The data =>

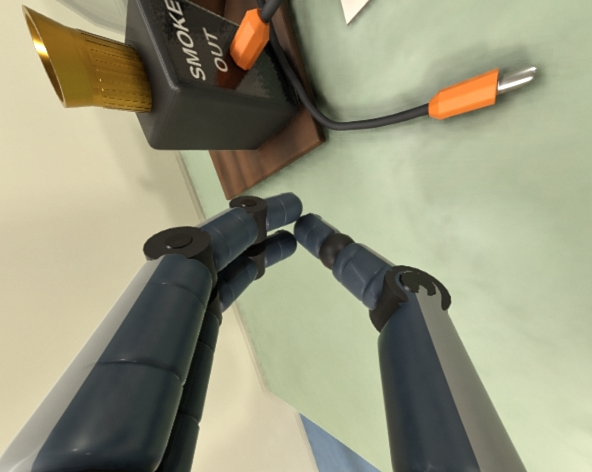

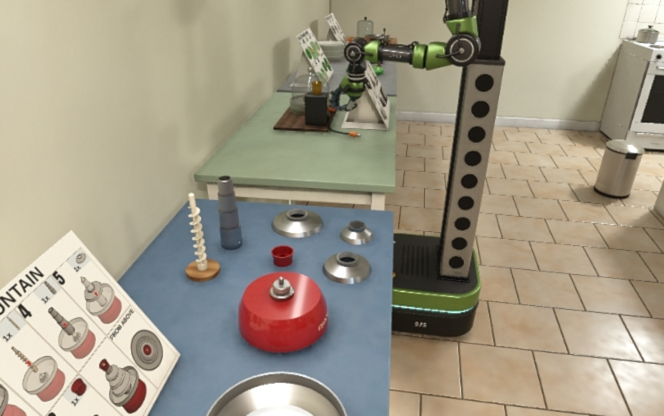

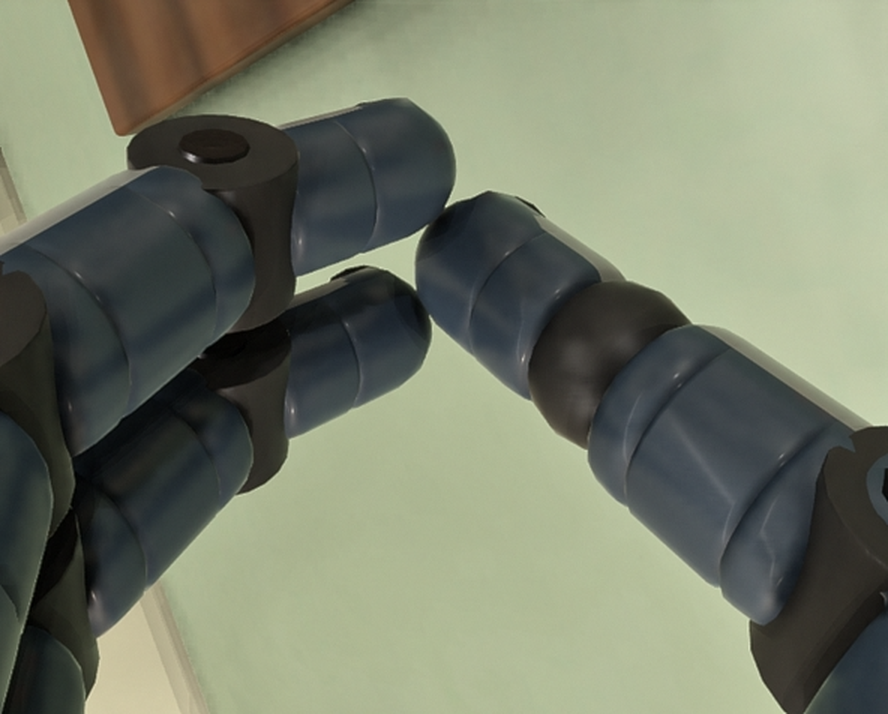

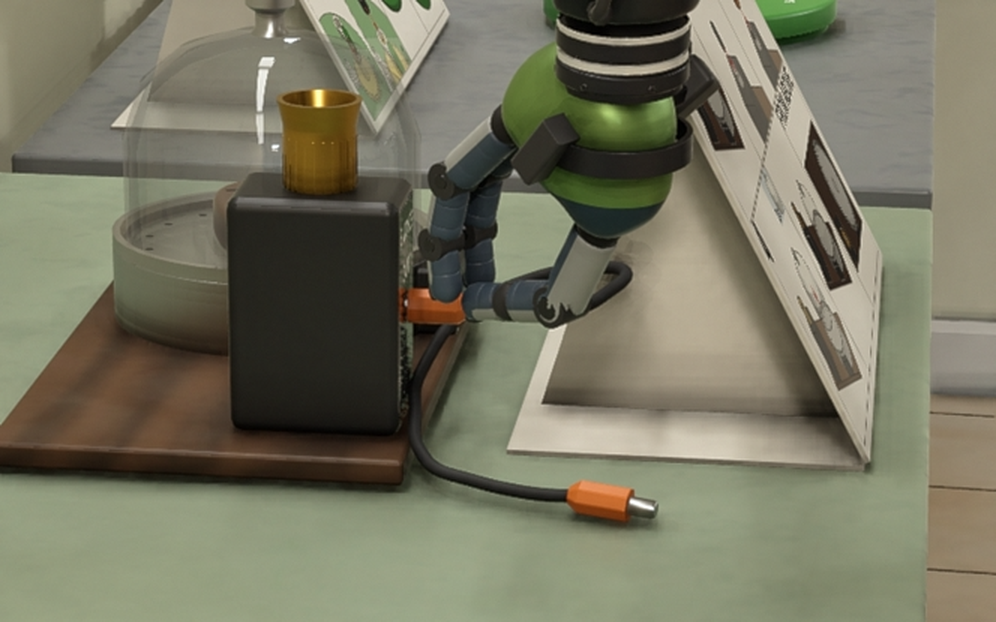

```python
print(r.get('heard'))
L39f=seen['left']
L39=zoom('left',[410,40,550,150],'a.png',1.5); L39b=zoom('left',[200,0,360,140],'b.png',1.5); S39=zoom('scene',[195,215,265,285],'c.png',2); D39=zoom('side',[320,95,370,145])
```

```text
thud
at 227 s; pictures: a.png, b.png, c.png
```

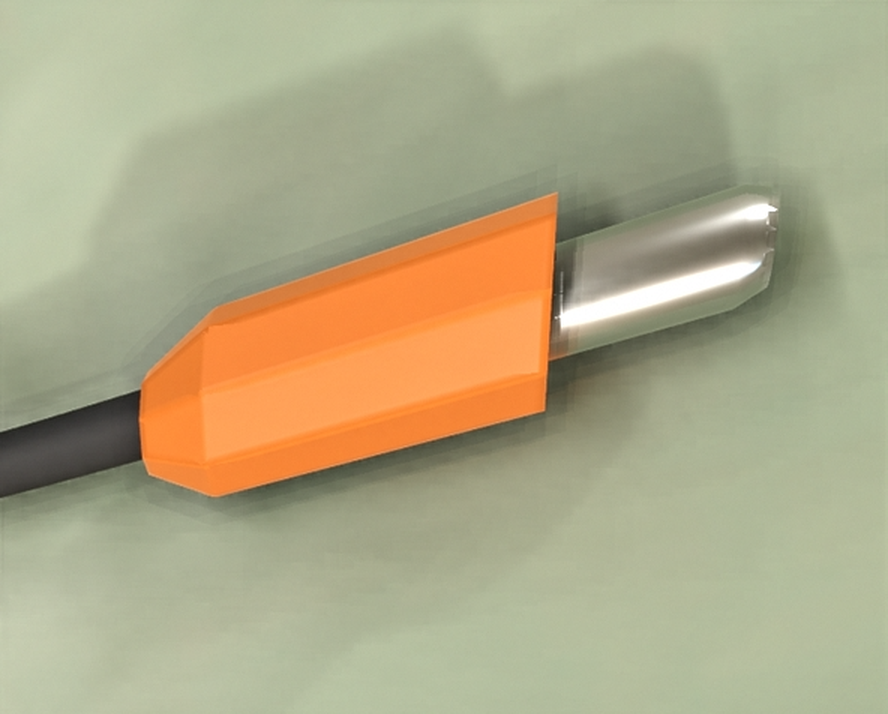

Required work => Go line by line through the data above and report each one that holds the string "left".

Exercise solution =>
L39f=seen['left']
L39=zoom('left',[410,40,550,150],'a.png',1.5); L39b=zoom('left',[200,0,360,140],'b.png',1.5); S39=zoom('scene',[195,215,265,285],'c.png',2); D39=zoom('side',[320,95,370,145])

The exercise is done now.